After you’ve digested the Globe editorial, take a look at this post by Hale Stewart discusses a Congressional Budget Office study that proves “supply side” doesn’t work, and cutting taxes does not stimulate the economy sufficiently to make up the loss of revenue. If the government cuts taxes, it loses revenue. Simple as that.

At the New York Times, via True Blue Liberal, Bob Herbert shows us how Congress is attempting to pump federal revenues — by sacrificing the poor.

Consider the budget that will soon be sent to the president for his signature. Members of the House and Senate have agreed on legislation that achieves something approaching $40 billion in savings over five years primarily by hammering the sick, the poor, the elderly and college students and their families.

This is the same Congress that genuflects each time the president asks for yet another gift-wrapped tax cut for the wealthiest among us. The textbooks tell us that the U.S. is a representative democracy, but only the upper strata are truly represented.

The nearly 800-page budget bill would allow states to jack up the premiums and co-payments of millions of low-income Medicaid recipients. It would also allow some Medicaid benefits to be rolled back.

One of worst aspects of the Medicaid provisions is that large numbers of poor people, faced with the higher premiums and co-payments, will inevitably decide to take a pass on the health care they need. Some will die.

But others are doing very well, of course, as described in this editorial in today’s NY Times, which begins:

There is no shortage of numbers and studies detailing the widening gap between what American companies pay workers and the millions of dollars those same companies pay top executives. But just in case anyone hasn’t been paying attention, here enters David Brooks, chief executive of the bulletproof vest manufacturer DHB Industries Inc., to provide a fuller picture.
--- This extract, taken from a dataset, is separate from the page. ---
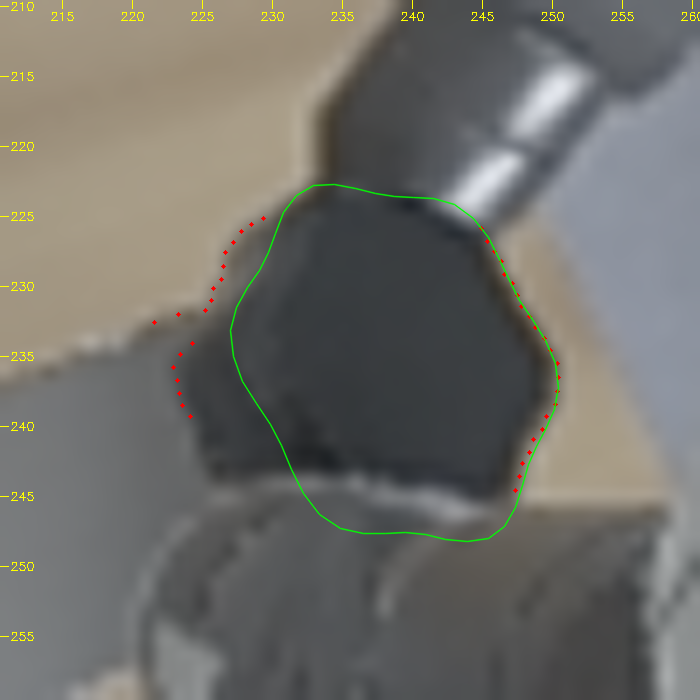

Thanks to defense contracts, Mr. Brooks (not to be confused with Bobo, the Times’s famous keyboarding vegetable) is a fabulously wealthy man. He recently threw a $10 million private party for his daughter and her friends at the Rainbow Room at Rockefeller Center. Meanwhile, much of the body armor Brooks sold to the DoD has been recalled for being defective.

The editorial continues,

Meanwhile, the party came less than three months after the release of a report on ballooning pay for chief executives that singled out Mr. Brooks for making $70 million in 2004 compared with $525,000 in pre-Iraq-war 2001. The report said he made an additional $186 million in 2004 selling company stock.

The same report, by the Institute for Policy Studies, a left-leaning research center, and United for a Fair Economy, a group seeking to narrow the gap between rich and poor, found that in 2004 the ratio of C.E.O. pay to worker pay at large companies had ballooned to 431 to 1. If the minimum wage had advanced at the same rate as chief executive compensation since 1990, America’s bottom-of-the-barrel working poor would be enjoying salad days, with legal wages at $23.03 an hour instead of $5.15.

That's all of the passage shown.